The Accidental Feminist: How Elizabeth Taylor Raised Our Consciousness and We Were Too Distracted By Her Beauty to Notice M. G. Lord 2012
There is some disparity between the way critics and philosophers like Judith Butler view Cindy Sherman's work and the way that Cindy Sherman speaks of her photographs. It may be the disparity that exists between many modern artists, who often operate on an intuitive level, and the philosopher critics who comment upon them from a theoretical perspective or a pre-established framework. On one level, Cindy Sherman may only be playing "dress-up" (as she herself admits) in her famous History Portraits (1989-90) (Berne, 2003). On another level, however, her "dressing-up" may be indicative of a deeper problem in modern gender identity theory which is the problem of "becoming" woman (Butler, 1994) or, as Judith Butler sees it, the problem of performativity. In the History Portraits, Sherman may certainly be said to be "performing" and perhaps even attempting to "become" the male and female characters she represents in her work. Indeed, it is upon such a premise that philosopher critics and gender theorists find her work so engaging. This paper will examine Cindy Sherman and her History Portraits in relation to Judith Butler's gender theory, the portrayal of the self, and how gender identity has changed throughout the course of modern history. It will examine representations of womanhood from Romantic Idealism to Post-Modernism and will also
Since its humble beginnings in the later years of the nineteenth century, film has undergone many changes. One thing that has never changed is the filmmaker’s interest in representing society in the present day. For better or worse, film has a habit of showing the world just what it values the most. In recent years, scholars have begun to pay attention to what kinds of ideas films are portraying (Stern, Steven E. and Handel, 284). Alarmingly, viewers, especially young women, are increasingly influenced by the lifestyle choices and attitudes that they learn from watching these films (Steele, 331). An example of this can be seen in a popular trope of the “romantic comedy” genre in this day and age: the powerful man doing something to help, or “save” the less powerful woman, representing a troubling “sexual double standard” (Smith, Stacy L, Pieper, Granados, Choueiti, 783).

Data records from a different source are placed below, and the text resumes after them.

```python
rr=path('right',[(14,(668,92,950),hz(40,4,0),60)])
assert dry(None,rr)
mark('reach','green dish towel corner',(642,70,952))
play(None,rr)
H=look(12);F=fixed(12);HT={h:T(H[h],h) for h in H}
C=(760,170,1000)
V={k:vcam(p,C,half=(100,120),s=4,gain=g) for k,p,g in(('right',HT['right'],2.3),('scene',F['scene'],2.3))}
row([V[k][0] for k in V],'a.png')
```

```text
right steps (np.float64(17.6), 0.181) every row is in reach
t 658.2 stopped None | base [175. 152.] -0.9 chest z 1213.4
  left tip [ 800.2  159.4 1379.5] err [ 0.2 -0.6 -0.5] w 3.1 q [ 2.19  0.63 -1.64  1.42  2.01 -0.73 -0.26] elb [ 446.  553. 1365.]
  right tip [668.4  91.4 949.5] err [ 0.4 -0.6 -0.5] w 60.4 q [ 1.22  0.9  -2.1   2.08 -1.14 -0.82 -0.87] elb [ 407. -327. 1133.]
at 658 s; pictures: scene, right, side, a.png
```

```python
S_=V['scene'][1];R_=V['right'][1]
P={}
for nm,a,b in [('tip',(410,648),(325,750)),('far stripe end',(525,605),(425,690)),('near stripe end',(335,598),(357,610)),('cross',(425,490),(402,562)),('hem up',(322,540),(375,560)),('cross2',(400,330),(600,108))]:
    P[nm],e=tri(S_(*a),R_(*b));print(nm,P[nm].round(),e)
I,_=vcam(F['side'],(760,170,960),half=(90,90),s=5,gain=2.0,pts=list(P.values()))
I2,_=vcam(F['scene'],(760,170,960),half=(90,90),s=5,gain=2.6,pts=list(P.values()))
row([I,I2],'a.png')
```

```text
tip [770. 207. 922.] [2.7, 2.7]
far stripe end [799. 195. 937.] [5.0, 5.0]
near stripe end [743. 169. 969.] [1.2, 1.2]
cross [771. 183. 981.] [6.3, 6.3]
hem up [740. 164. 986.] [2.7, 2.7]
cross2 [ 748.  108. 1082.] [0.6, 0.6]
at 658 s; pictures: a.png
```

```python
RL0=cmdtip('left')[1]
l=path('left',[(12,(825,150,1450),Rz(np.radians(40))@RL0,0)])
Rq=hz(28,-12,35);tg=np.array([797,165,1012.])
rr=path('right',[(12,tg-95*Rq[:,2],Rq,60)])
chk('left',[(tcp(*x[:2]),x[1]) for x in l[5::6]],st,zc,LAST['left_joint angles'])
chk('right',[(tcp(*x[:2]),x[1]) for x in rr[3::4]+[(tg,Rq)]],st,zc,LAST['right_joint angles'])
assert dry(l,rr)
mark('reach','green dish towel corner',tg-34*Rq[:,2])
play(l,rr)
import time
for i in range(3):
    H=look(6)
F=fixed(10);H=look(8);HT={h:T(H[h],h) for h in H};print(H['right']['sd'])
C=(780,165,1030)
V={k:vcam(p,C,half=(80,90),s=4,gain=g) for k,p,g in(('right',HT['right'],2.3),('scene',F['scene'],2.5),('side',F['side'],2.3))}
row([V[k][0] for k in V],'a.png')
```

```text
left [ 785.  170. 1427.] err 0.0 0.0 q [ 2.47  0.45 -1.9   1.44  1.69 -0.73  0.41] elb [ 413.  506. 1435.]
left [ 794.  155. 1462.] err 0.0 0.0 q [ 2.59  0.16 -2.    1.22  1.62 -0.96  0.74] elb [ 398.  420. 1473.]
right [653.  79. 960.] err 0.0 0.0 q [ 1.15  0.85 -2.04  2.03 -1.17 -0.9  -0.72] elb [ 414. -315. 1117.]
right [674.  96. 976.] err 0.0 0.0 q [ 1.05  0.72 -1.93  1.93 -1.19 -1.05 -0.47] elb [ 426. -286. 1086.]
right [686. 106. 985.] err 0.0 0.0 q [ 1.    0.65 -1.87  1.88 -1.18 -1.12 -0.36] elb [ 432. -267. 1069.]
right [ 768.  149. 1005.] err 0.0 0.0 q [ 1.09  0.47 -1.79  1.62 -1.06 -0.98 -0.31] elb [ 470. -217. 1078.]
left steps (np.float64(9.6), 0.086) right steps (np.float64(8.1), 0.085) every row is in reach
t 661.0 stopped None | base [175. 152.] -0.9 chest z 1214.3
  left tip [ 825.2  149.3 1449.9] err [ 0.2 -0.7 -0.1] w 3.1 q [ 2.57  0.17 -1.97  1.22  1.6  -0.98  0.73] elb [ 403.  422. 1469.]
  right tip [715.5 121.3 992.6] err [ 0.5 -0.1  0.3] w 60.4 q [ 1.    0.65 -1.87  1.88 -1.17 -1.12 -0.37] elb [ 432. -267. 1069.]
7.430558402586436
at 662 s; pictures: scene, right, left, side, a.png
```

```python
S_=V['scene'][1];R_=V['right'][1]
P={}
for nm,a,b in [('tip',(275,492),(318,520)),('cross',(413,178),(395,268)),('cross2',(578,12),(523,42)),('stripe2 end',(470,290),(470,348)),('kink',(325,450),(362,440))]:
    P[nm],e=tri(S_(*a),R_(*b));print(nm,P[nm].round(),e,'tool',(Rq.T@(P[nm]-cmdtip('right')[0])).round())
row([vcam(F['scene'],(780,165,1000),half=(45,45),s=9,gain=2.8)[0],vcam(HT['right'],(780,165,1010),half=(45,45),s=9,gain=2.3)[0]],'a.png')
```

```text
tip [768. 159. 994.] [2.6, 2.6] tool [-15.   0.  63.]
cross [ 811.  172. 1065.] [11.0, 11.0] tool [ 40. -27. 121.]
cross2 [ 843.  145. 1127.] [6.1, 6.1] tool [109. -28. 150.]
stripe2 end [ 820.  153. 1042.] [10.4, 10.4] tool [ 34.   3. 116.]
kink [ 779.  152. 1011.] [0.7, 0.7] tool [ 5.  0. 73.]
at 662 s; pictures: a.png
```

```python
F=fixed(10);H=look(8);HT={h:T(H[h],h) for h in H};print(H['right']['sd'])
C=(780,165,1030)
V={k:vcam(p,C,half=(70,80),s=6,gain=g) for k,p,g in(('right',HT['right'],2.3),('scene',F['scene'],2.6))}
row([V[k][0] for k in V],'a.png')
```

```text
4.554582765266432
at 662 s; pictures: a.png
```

The film, Mona Lisa Smiles, is actually in the 1950’s era it’s displays story associated with art teacher who teaches preservation college students to question their traditional and social roles. Her aim is to change the old fashioned and traditional ideas influencing the mind of young females. The film displays cultural and social ideologies influencing young female intelligence. It indicated exactly how societal pressures along with acceptability are able to have an effect on young female actions and thinking process as well.
She's a really contemporary female, particularly for the 1950s. She brought her California design to the university and it is incredibly enthusiastic about each arts as well as the pupils of her. Watson thinks which the pupils of her are bright and young and may do a lot with the day of theirs. The cultural conformity they are supposed to be to focuses on after matrimony for females. Although an extremely good connect is produced in between the mentor as well as pupils, Watson's perceptions are actually. very contemporary as well as incompatible together with the primary society of this university.